農業技術 | 乾田直播による水田経営革新 | ||
Vol.17 直播栽培を後押しするもの | 農業経営者7月号 | (2007/07/01)
不耕起V溝直播栽培が愛知県で普及する4つの理由
前回紹介したように、愛知県農業総合試験場が開発した不耕起V溝直播栽培が順調に普及し、この方式による栽培面積が毎年増加している。1995年に3.5haだった作付面積は、2006年には実に1096haにまで拡大しているのだ。その主な理由は、次の4つと考えられる。
(1)収量の安定
計算値であるが、10aあたりの播種量を6㎏とし、1m²あたりの苗立ち数100~150本、分ケツ3~4本の場合、穂数は約500本。1穂あたり平均60粒の着粒数が確保され、85%の登熟歩合として、2万5500粒の整粒となる。千粒重が21gであれば、10aあたり535㎏の玄米が収穫できることになる。 控えめな数字を使っているが、直播栽培のイネの千粒重は重く、登熟歩合も高いことは各地で証明されている。種子が地中5cmに播かれ、そこから発芽してくるため、土の中でしっかりと茎が支えられていることも特徴である。しかしそれが一粒の種子から分ケツを少なくしているともいえ、苗立ち数の確保が必要である。また土が固く、収穫直前まで水の入っている状態でもコンバイン作業が行なえるため、中干しは不要である。水管理の作業時間短縮と同時に、中干しによってイネの根を切ることもなく、順調な生育が期待できる。根が深いところで生きているため、土中の養分を収穫時まで吸い上げており、結果として千粒重の重い粒になり反収を上げている。
(2)作業の省力化
愛知県農業総合試験場の資料によれば、移植栽培と不耕起V溝直播栽培の労働時間を、それぞれ最も省力化された体系で比較した場合、前者では10aあたり10時間、後者では6時間と、4割もの省力化が可能であるという。短縮された労働時間のほとんどが、育苗と移植にかかるものである。苗箱の運搬などきつい労働の省略は、不耕起V溝直播栽培の普及において、数字以上に大きな意味を持つ。(3)生産コストの低減
全体としての生産コストは、移植栽培と比較して約10%減少する。労働費が減少し、単位面積あたりの農機具費も小さくなるが、農薬費は上昇している。また元肥のみの施肥体系が確立され、追肥作業はなくなったものの、従来の安価な肥料を使用した場合と比較して、肥料コストは減少していない。 ただし追肥作業に費やしていた時間を、ほかの作物の労働に配分できるなど、経営全体として考えた時の間接的な効果は大きい。実質的な生産コストがどれだけ低減できるかとの問いについては、それぞれの経営ごとに答えは違ってくるといえる。田植機と播種機の価格比較、それぞれの作業効率から、面積あたりの機械コストが計算されるが、現実的には、耕作面積のすべてを移植栽培から一気にV溝直播に変更する例はほとんどない。つまり従来の移植栽培に新たなV溝栽培が加わるため、経営内部で本来のコスト低減効果が明確に表れていないのである。

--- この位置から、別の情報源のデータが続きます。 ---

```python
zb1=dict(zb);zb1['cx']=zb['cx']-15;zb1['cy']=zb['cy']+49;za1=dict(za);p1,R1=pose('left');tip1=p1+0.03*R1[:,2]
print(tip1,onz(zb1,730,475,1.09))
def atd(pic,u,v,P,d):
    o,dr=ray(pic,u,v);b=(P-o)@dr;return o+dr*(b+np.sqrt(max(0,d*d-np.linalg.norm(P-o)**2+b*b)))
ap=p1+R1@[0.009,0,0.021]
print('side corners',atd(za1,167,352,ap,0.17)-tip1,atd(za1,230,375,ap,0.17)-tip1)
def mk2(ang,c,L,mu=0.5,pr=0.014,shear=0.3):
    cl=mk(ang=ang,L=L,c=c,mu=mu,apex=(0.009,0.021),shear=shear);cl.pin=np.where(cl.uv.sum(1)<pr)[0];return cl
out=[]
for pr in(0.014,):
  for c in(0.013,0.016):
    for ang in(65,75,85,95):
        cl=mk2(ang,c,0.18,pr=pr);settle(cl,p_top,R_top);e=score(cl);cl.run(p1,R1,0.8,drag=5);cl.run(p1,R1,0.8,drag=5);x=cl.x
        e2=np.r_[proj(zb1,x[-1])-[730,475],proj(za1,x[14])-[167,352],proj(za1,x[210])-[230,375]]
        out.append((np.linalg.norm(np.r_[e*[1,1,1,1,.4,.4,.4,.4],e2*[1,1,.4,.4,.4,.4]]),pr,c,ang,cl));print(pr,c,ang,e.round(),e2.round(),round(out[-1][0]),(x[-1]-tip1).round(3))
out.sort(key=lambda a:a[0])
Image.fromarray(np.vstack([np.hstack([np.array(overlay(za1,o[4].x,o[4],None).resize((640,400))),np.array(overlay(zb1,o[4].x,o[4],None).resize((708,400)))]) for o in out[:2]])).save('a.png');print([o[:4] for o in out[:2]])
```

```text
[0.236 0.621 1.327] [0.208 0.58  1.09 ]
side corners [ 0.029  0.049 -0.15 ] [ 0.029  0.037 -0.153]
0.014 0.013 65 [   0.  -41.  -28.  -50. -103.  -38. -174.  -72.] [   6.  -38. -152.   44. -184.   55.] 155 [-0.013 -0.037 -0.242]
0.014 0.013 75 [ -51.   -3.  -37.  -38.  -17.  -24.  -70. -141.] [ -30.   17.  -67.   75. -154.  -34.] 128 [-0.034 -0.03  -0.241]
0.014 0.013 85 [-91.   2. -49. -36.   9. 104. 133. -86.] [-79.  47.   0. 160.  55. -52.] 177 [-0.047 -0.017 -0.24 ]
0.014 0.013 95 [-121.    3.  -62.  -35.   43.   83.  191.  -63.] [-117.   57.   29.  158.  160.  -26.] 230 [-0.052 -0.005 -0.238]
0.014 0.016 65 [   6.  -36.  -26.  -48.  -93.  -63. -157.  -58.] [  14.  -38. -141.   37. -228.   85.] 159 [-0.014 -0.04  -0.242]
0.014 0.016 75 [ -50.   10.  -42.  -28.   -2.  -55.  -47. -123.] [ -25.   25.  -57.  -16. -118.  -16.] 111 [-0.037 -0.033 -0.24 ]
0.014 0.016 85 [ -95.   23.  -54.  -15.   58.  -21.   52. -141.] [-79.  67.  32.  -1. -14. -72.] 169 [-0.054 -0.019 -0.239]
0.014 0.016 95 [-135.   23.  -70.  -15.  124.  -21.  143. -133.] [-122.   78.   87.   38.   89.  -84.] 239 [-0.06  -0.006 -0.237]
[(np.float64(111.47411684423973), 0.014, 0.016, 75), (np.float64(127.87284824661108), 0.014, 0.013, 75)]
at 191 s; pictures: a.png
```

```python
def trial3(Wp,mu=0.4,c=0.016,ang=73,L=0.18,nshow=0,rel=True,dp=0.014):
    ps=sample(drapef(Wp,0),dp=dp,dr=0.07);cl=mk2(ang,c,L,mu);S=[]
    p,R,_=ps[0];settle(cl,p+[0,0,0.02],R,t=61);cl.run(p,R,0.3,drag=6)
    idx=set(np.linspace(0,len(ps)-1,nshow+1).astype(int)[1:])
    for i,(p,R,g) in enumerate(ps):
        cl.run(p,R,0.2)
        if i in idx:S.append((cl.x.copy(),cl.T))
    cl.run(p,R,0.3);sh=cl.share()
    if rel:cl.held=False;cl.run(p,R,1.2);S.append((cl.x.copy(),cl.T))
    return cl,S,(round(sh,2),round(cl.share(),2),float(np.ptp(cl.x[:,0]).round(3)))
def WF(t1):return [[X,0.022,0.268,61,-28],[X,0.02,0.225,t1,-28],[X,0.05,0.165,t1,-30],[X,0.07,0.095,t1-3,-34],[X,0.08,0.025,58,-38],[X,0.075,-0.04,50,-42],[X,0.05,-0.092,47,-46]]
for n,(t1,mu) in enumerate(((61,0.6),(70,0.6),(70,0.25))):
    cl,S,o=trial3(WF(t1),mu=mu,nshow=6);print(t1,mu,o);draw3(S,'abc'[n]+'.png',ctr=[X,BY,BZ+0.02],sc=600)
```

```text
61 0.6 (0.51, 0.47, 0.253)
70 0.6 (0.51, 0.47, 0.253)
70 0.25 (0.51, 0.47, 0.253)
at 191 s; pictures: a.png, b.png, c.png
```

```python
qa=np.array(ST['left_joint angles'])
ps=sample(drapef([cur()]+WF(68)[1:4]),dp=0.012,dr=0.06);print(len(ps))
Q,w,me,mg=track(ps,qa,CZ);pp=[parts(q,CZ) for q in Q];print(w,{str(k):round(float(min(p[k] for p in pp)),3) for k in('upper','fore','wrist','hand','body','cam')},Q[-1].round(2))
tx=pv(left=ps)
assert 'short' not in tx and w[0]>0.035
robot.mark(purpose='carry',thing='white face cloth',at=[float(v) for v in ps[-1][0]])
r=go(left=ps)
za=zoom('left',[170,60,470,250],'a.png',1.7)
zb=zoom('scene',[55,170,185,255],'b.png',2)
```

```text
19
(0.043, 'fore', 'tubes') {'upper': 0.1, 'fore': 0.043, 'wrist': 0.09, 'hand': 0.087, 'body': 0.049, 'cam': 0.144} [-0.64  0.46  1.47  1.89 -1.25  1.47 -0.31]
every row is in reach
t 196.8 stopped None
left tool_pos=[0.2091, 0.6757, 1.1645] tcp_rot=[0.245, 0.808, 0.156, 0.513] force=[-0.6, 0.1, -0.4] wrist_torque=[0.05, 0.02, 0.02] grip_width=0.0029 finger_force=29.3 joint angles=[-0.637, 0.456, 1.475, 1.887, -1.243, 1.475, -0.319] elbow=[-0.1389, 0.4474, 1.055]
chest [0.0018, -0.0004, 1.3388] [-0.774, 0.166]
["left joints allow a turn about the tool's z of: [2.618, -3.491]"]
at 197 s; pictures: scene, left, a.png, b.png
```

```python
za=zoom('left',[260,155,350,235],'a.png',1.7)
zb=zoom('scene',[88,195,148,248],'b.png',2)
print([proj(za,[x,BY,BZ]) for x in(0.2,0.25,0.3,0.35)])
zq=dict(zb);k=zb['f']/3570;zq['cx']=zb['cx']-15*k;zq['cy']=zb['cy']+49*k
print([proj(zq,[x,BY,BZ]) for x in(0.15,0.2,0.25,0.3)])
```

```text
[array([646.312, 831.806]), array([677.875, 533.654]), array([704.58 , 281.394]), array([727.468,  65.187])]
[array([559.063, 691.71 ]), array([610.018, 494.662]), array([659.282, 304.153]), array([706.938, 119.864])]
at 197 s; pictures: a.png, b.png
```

代かきは前作の収穫後から播種までの間に行なえばよく、作業の分散によって作付面積を拡大することが可能である。その分、トラクタやコンバインといった、栽培様式に関係なく使用する農業機械の償却費負担が小さくなる。
また、播種機の性能も高いことから、1台あたりの作業面積は現状平均の数倍可能であり、それがさらなる機械費のコストダウンにつながる。幸い播種可能な期間が非常に長いのが、不耕起V溝直播栽培の特徴でもある。播種作業の受委託や機械のレンタルなど、効率よい利用が期待される。
(4)地域の取り組み
用水と排水の利用は、栽培方式の変化に対応するのが非常に困難である。特に乾田直播栽培の絶対条件は、水田の土が乾くことにある。しかし移植栽培では水がすべてである。この矛盾については、まとまった区画で水田を使用すること以外に現状での解決策はない。水路にそって乾田直播栽培用の水田と、移植栽培用の水田を区別することで、本来の栽培様式の特徴を発揮することが可能になる。しかし現実は、それぞれの水田の所有が入り組み、各生産者の意思で栽培が行なわれている。まとまった面積で作業を行なうことが、最も効率よい直播栽培の環境といえるが、これは各地の農業経営者が抱える共通の悩みでもあろう。
愛知県が日本農業の先進地であり、モデルたる由縁は、この問題に早くから取り組んできたことにもある。肥沃な土地と温暖な気候から作物の生産が盛んな地方であり、周辺には豊かな消費地も控えている。農業経営の立地として恵まれていることは事実である。
効率よい栽培のため、土地利用の集積や用排水への設備投資など、生産基盤の整備を長期的視野に立って進めてきた行政、そして地権者の意識の高さが、今日の経営の基礎を作っている。人づくりのための教育システムと、その中から輩出される優秀なリーダーが、地域をまとめ、先導する役割を果たす。それは愛知県周辺の何百年来の歴史が物語っている。